Tonight’s movie first: it’s not going to make anybody’s best movie ever list, but it’s a good, solid summer action movie with plenty of explosions and enough intelligence behind it to never kick you out of the experience. I’d heard people say it’s like “Alias” with Tom Cruise, but not really — it’s a good bit less goofy than “Alias.” And I’ve heard people were averse to see it because of Mr. Cruise, but for all his faults you’ve got to give him credit: once the movie starts, he usually disappears and does a good job. There’s only one bit where he was acting, where he’s telling his fiancee to trust him. The rest is all running from stuff getting blown up, and, which struck me as unusual for an action movie, acting like he’s winded afterwards.

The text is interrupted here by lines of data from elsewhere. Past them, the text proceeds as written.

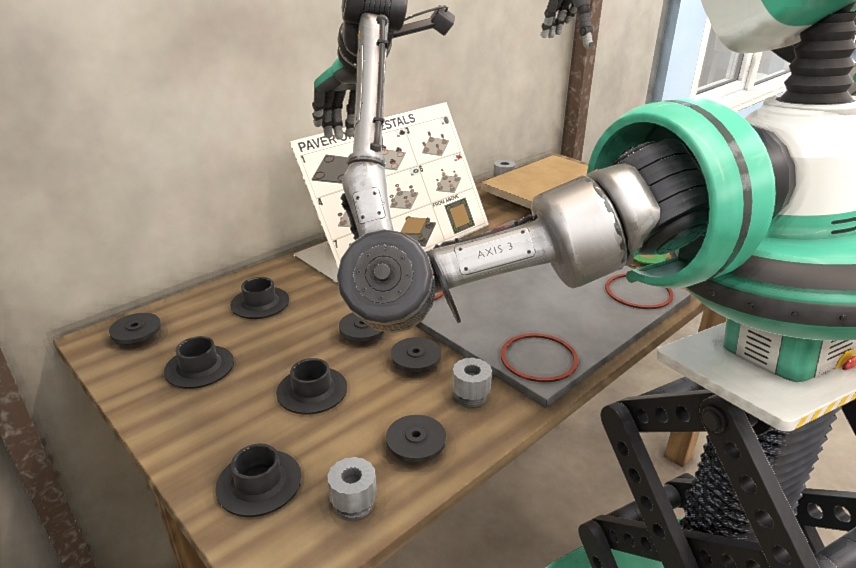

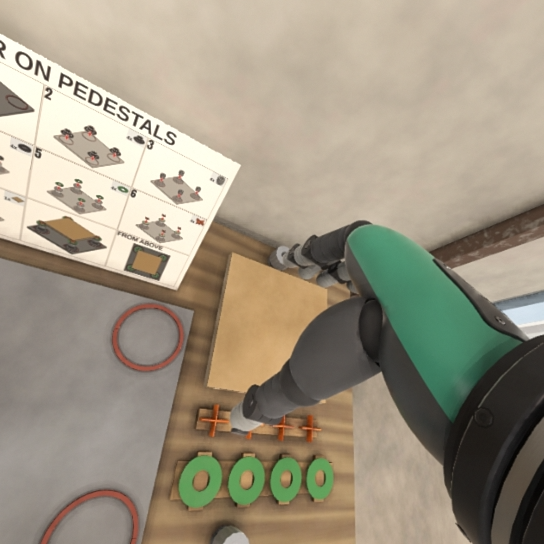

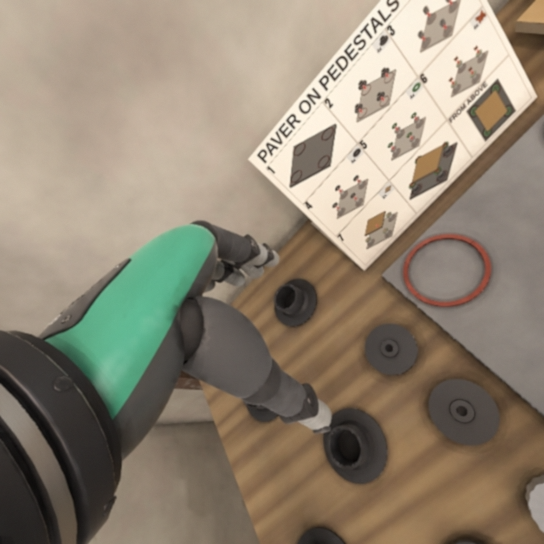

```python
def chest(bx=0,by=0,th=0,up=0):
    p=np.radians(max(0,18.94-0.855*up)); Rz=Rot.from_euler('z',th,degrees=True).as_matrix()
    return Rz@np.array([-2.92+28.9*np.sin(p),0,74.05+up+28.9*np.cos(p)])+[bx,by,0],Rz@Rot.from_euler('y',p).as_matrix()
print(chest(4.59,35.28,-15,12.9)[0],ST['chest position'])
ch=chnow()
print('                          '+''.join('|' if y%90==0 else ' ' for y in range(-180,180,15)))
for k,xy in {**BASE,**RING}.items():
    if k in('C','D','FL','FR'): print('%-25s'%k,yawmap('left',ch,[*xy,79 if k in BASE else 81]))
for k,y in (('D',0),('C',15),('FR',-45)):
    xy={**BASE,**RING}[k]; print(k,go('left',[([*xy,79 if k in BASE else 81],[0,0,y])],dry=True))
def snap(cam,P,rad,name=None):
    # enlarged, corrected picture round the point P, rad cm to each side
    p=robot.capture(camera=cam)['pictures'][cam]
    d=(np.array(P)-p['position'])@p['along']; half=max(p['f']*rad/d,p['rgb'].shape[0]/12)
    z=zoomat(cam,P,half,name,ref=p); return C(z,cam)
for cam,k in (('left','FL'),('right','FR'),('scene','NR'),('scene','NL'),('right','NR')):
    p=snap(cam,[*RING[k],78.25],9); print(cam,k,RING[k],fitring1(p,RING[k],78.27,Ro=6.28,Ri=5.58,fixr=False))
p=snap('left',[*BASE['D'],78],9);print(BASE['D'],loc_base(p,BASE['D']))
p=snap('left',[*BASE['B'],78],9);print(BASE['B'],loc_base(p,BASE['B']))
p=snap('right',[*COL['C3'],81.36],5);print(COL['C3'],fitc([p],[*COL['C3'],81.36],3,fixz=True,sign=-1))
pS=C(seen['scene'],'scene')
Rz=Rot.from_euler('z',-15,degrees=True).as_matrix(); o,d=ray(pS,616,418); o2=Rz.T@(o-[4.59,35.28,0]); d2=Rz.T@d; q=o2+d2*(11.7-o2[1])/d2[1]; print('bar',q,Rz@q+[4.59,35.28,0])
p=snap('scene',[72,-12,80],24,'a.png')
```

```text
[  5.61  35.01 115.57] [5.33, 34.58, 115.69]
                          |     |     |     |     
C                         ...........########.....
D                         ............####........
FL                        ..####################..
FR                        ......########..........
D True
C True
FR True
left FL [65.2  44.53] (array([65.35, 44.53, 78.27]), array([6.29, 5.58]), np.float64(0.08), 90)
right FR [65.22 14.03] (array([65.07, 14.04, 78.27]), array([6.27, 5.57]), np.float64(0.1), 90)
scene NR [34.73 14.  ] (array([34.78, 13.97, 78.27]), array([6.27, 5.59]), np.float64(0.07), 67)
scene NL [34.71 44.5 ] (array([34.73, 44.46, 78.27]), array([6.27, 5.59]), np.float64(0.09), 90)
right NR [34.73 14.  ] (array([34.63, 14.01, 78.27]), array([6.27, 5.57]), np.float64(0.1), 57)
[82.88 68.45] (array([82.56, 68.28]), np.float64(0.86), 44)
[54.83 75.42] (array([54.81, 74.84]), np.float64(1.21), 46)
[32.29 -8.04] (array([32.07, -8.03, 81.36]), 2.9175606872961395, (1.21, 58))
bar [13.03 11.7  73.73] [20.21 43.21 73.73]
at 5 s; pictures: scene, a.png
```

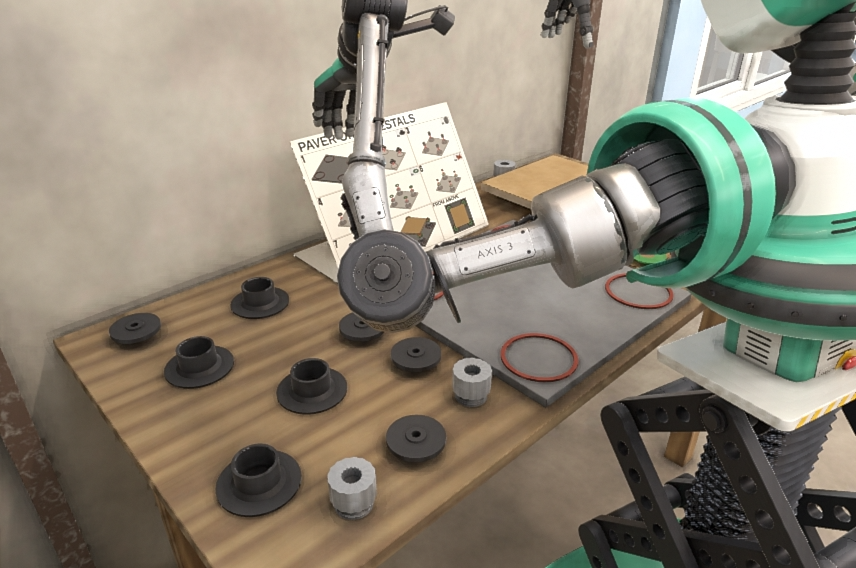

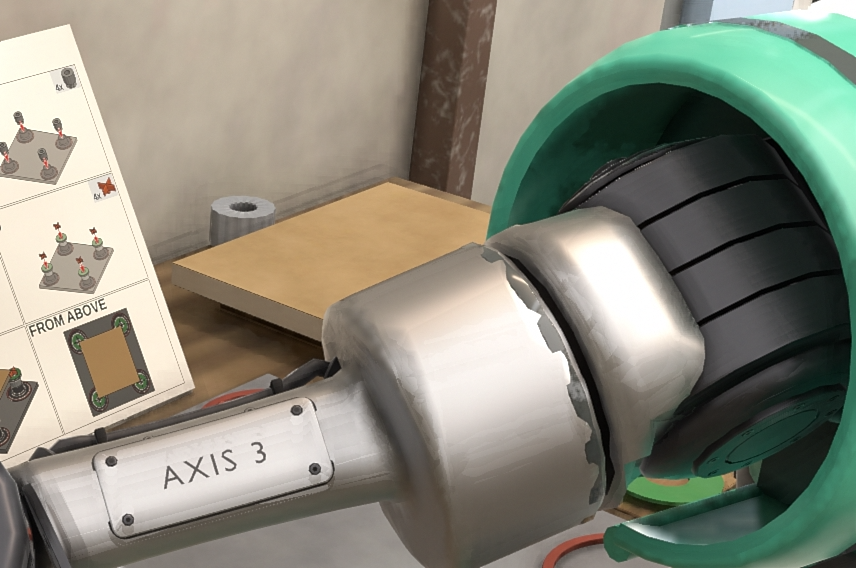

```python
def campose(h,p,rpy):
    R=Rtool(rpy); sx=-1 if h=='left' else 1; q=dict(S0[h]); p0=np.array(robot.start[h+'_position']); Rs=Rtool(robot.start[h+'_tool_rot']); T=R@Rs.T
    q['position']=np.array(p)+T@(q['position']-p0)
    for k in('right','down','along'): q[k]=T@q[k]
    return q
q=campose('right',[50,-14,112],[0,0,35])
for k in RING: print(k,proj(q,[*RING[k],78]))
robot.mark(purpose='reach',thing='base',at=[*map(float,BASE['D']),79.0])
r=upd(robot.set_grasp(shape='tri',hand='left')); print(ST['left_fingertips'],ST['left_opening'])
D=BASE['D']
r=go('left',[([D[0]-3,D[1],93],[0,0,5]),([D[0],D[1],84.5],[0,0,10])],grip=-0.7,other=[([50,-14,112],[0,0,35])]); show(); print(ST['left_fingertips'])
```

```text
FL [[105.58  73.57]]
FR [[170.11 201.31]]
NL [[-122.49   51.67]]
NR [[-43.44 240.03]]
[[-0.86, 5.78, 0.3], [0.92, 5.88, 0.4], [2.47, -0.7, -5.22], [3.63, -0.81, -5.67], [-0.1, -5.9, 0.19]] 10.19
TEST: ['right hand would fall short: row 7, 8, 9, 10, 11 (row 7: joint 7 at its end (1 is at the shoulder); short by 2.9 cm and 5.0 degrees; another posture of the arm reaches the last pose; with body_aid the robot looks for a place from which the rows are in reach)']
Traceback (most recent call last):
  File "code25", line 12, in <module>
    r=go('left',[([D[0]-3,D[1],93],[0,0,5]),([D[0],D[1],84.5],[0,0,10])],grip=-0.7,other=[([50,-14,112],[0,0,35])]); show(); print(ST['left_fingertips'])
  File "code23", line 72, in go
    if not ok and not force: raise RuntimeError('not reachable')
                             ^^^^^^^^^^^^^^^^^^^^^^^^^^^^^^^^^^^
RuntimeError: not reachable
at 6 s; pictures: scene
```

So that’s one down. My take on the rest of the movies I’m interested in seeing, in order, just based on the trailers:

  1. Pirates of the Caribbean 2: I dunno, maybe that makes me a company yes-man or something. The trailer kicks ass. (The trailer I saw tonight isn’t online yet as far as I can tell). Great villain, good one-liners, neat effects, looks like a hell of a lot of fun.
  2. X-Men 3: The buzz around this one is looking worse and worse, but I’m sticking by it.
  3. Superman Returns: I haven’t been able to put my finger on it, but this one just hasn’t really grabbed me. I still think the actor, the suit, Lois Lane, everything except Kevin Spacey as Luthor, just seems “off.” The new trailer is great, though, so that bumped it up the list.
  4. The DaVinci Code: Remember this list is relative. I’m not expecting the movie to be good, but I’m going to see it anyway — I sure as hell am not going to read the book, and the story sounds just interesting enough to make me wonder what all the fuss is about. Plus, Audrey Tautou.
  5. Over the Hedge: I know! I’m surprised too, but it looks like it might actuall be kind of funny. What sells it is William Shatner as a possum.
  6. The Omen: Why do I want to see this one? For you, Damien! It’s all for you! But really, it’s for Mia Farrow as creepy nanny. And because the original is just about the stupidest “thriller” movie ever made, and I’m curious whether it’s possible to make a scary movie out of it. Seriously, the whole movie is like two hours of Gregory Peck going from person to person and having them say, “your son is the devil,” and then dying horribly, and still he never clues in.
  7. Poseidon: And this getting down to the very bottom of the barrel, but it’s summer, and it’s a giant ship that rolls over and sinks. Which is a metaphor for something or other.

Not an outstanding line-up, but still. It should be enough of a diversion until Fall and Snakes on a Plane.